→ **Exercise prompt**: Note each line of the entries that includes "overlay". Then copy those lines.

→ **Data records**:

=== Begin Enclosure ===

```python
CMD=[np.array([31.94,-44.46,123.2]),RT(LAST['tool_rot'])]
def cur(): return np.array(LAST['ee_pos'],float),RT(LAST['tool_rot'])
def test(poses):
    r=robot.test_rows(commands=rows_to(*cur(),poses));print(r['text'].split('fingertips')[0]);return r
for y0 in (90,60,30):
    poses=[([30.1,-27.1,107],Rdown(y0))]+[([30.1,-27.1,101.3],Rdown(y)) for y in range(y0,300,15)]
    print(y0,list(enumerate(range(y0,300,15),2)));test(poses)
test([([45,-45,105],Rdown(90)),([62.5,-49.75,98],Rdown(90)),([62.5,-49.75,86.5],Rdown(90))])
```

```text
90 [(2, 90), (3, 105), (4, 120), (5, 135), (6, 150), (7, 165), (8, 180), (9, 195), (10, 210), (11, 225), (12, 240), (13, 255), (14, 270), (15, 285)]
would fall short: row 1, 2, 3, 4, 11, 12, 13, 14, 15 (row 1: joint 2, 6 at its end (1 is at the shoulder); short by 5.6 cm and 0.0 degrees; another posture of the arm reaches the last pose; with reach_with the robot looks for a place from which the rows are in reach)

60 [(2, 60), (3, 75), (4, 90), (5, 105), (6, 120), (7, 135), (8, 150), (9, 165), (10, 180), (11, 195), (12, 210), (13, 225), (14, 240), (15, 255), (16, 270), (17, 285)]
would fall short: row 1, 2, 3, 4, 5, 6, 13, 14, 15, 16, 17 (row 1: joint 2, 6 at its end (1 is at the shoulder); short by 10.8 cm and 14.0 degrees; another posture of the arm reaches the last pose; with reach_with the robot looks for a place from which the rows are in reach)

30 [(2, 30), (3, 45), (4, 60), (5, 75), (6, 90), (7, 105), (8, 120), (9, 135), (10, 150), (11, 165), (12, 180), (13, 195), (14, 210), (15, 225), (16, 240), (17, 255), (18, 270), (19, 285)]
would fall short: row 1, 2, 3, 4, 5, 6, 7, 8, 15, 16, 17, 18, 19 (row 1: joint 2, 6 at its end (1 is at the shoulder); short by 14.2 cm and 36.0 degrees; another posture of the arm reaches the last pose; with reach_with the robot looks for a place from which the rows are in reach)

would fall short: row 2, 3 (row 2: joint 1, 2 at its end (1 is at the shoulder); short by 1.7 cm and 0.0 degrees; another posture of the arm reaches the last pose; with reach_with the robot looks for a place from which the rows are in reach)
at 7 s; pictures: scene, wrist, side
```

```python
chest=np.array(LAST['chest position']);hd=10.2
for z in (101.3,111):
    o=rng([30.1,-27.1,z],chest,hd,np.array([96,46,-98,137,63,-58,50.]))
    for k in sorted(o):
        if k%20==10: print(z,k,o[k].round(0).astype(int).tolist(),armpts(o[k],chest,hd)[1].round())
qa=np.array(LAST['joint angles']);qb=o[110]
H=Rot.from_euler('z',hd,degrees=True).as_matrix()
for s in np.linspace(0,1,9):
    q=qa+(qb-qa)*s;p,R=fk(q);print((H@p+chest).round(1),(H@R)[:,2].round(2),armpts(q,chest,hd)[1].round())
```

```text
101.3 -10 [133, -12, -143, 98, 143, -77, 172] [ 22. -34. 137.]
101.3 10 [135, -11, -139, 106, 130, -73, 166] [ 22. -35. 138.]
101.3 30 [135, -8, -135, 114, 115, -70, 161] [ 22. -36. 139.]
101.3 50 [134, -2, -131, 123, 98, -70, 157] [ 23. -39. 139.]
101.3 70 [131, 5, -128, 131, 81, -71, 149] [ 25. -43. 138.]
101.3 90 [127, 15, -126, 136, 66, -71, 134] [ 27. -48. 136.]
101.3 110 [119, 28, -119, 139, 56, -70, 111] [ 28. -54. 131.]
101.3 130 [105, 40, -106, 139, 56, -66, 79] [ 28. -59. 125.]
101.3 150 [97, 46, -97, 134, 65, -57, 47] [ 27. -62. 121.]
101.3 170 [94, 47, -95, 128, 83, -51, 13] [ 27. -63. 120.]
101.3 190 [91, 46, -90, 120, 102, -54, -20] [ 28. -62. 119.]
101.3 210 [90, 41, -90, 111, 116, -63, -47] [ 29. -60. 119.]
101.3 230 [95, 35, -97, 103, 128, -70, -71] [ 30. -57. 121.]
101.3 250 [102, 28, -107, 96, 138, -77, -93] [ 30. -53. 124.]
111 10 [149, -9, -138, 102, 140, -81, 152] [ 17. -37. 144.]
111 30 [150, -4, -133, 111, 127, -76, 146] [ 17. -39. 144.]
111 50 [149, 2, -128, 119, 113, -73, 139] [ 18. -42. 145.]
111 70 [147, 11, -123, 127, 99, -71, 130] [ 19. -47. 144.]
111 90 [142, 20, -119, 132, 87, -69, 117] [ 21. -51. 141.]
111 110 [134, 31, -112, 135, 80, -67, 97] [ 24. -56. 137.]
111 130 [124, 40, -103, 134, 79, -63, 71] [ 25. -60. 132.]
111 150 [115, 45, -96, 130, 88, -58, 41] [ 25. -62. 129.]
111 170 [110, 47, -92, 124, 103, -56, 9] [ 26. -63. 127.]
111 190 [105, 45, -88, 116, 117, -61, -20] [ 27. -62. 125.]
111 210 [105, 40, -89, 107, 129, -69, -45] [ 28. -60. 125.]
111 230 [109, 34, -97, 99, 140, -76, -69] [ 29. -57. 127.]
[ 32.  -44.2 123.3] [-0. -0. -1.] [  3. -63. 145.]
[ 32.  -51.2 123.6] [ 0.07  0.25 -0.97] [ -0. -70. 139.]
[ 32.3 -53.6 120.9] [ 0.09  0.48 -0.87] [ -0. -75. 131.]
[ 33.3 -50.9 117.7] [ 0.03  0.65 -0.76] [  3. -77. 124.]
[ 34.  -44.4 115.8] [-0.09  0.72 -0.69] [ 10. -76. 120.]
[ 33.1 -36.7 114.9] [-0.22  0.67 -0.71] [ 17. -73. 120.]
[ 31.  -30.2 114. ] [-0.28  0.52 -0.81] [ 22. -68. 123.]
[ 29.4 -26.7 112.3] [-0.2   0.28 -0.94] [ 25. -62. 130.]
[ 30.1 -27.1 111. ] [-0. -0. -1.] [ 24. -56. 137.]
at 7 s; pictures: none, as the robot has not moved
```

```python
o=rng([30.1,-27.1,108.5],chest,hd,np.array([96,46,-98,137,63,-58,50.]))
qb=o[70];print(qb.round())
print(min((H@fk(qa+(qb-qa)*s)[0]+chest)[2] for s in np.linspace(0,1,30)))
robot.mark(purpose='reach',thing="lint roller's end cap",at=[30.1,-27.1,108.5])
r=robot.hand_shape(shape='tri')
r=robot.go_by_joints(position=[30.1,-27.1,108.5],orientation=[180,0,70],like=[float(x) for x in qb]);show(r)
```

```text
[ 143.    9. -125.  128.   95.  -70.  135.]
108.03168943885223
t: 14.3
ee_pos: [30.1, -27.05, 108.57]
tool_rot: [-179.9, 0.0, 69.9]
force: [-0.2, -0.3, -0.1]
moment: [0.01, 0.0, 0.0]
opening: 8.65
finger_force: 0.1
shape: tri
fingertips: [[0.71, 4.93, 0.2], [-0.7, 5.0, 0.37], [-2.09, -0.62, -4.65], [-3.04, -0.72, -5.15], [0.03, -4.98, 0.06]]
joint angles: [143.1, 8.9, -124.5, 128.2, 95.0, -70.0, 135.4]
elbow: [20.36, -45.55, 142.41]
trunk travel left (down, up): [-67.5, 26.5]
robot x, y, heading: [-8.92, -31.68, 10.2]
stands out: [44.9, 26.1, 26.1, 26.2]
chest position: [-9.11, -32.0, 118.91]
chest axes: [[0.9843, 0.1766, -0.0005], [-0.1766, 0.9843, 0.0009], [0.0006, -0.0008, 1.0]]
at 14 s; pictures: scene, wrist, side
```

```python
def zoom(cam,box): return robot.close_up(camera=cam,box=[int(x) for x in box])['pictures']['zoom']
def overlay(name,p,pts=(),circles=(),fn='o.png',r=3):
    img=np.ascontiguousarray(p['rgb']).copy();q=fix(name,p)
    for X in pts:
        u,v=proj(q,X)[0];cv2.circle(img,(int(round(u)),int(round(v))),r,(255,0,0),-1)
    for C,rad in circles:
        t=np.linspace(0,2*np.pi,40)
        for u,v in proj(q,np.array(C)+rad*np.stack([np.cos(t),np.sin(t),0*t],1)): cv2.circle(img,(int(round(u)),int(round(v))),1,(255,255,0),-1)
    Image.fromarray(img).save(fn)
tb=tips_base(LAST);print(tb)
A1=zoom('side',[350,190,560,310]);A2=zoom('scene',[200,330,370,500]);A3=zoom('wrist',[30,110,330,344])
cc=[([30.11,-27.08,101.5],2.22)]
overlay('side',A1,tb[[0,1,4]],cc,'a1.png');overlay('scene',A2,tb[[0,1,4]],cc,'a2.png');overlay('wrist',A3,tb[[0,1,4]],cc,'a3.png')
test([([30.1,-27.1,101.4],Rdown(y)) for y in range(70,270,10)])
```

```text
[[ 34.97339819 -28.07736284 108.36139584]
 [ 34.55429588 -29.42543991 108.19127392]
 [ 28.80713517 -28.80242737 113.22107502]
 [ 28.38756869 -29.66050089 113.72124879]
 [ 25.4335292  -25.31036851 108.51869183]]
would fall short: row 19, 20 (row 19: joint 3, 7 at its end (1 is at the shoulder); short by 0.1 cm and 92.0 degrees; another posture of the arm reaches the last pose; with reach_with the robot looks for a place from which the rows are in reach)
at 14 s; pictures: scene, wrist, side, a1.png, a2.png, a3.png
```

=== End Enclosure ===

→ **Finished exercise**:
def overlay(name,p,pts=(),circles=(),fn='o.png',r=3):
overlay('side',A1,tb[[0,1,4]],cc,'a1.png');overlay('scene',A2,tb[[0,1,4]],cc,'a2.png');overlay('wrist',A3,tb[[0,1,4]],cc,'a3.png')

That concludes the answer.